You saw somebody do one thing ("it") on one system, and the person doing it believed there were no indicators.
From this you have assumed there are no indicators on any system, for any action.
You cannot make that assumption, it does not follow.
An individual can attempt to sue a company; a judge determines whether the suit goes forward, and the courts prosecute the suit. But that's all kind of immaterial and argumentative.
But let's step back and take a wider look. Most difficult crimes are not solved by CSI coming around and finding the evidence and scientifically working out whodunnit by working backwards scientifically. Most difficult crimes, I believe, are solved when the perpetrator tells other people what they did, and that information spreads, and second-hand information is tracked down to first-hand.

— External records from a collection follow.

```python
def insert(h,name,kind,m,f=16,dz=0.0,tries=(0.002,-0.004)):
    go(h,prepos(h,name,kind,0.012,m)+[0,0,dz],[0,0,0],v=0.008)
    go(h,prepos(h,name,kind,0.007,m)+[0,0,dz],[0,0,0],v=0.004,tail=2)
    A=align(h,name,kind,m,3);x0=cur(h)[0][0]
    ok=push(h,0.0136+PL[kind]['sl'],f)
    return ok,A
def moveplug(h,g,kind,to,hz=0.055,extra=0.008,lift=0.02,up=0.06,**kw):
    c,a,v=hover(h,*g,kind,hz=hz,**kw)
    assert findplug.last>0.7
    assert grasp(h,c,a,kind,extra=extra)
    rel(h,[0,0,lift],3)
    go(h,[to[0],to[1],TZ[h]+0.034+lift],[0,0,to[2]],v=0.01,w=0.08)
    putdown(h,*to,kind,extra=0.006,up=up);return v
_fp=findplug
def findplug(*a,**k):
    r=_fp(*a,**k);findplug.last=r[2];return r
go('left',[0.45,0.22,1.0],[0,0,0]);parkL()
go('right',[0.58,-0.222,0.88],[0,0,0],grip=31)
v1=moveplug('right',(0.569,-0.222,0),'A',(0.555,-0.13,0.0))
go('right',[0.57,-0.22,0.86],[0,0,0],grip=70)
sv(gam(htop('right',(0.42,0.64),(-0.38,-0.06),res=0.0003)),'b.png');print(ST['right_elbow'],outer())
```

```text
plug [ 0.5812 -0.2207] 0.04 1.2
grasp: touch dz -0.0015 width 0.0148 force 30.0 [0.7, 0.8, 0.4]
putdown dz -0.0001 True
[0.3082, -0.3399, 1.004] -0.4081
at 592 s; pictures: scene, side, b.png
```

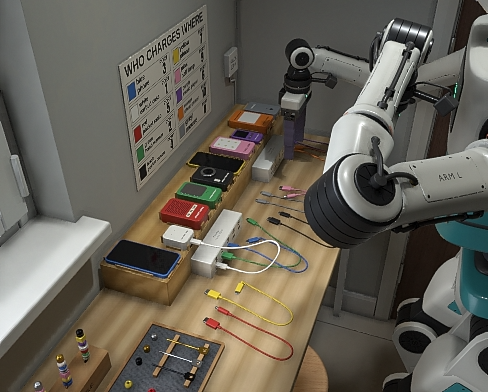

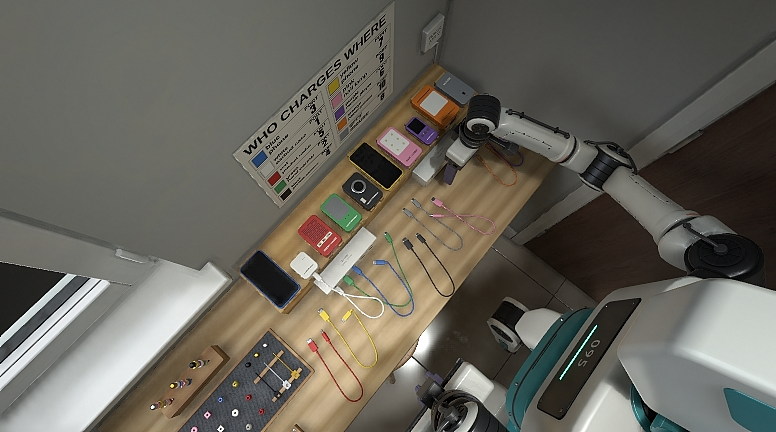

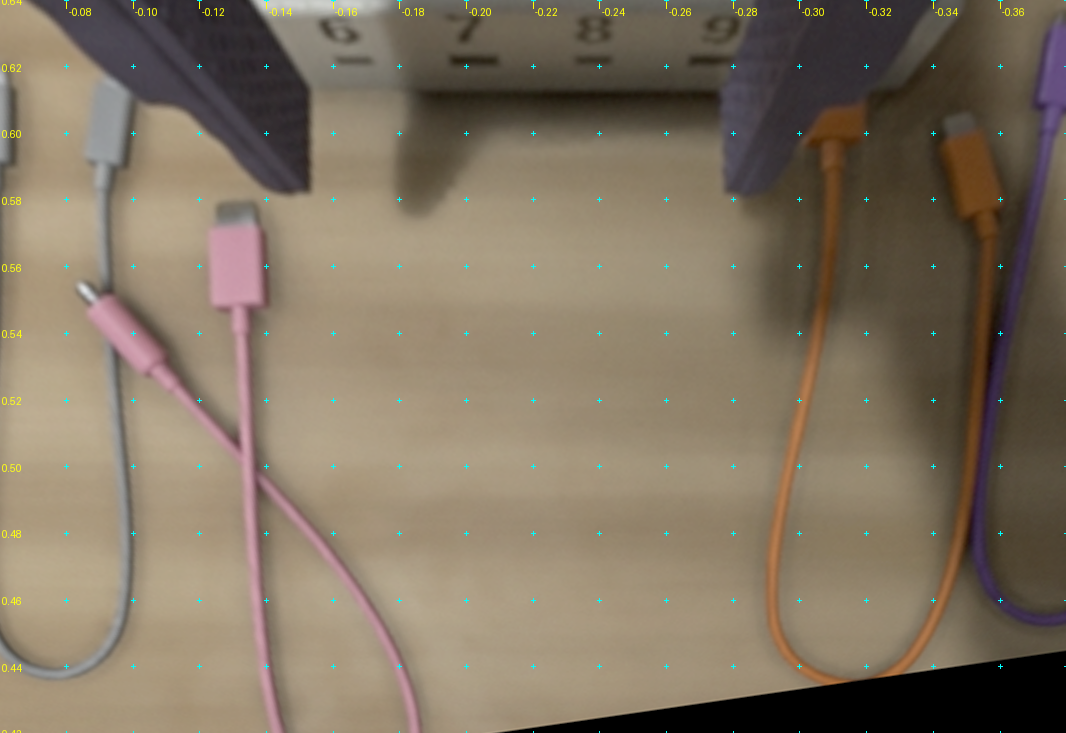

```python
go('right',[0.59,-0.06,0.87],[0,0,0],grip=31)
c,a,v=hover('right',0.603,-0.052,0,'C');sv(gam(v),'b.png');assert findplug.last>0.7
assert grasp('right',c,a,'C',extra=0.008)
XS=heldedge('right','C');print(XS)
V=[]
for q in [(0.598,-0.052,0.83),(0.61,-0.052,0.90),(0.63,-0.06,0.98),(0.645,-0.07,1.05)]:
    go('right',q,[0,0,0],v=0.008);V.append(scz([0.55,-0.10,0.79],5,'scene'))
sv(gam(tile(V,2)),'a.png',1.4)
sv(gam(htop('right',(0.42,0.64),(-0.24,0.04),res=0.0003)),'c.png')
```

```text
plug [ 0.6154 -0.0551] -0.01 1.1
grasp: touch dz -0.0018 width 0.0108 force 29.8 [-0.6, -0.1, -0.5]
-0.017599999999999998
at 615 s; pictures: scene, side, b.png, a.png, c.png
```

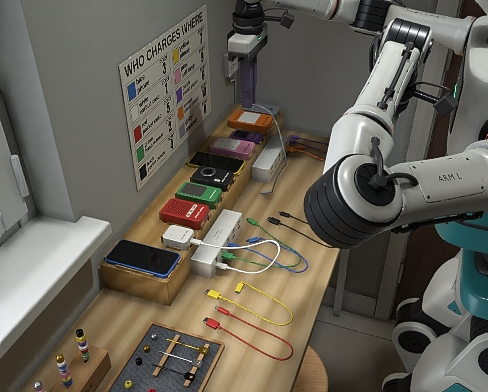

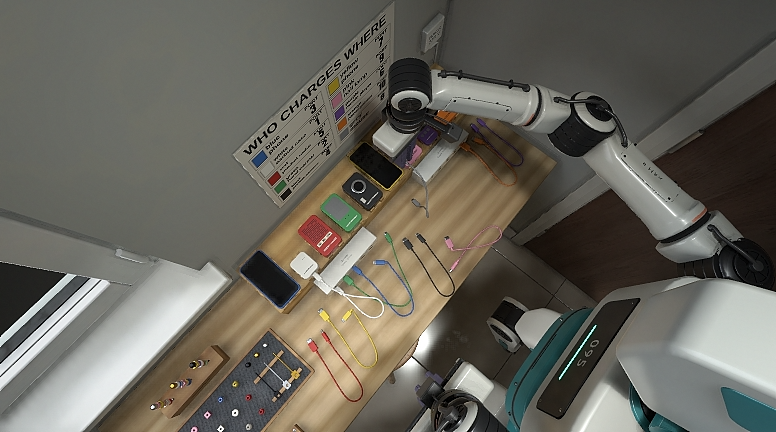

The kid who broke into Gov Palin's email account left no trace at Yahoo. He was careful enough to use a system to cover his tracks. Unfortunately for him, he was dumb enough to post a screenshot of the system on a very public message board.
In the case of electronic voting, one could break in, change the vote and not be detected by the machine -- yet leave evidence, such as casting more votes than the number of voters, creating an impossible or improbable vote total, failing to change the counted number of times the party lever was pulled, etc. That could lead to an investigation in which people were questioned, etc.
In fact, the easier it is to exploit the machine, the more this would happen. If the machines were utterly simple to defeat -- we would hear of these kinds of investigations constantly. Mistakes would be made. People would brag. Known exploits would be fixed -- in ways that would create indicators next time, or out the individual on the spot. Exploits would be shared not on YouTube, but on IRC and Pirate Bay.
But we don't hear of reports like that. Ever! There's never been a single prosecution.
Now, tampering with mechanical or paper systems? That has been prosecuted.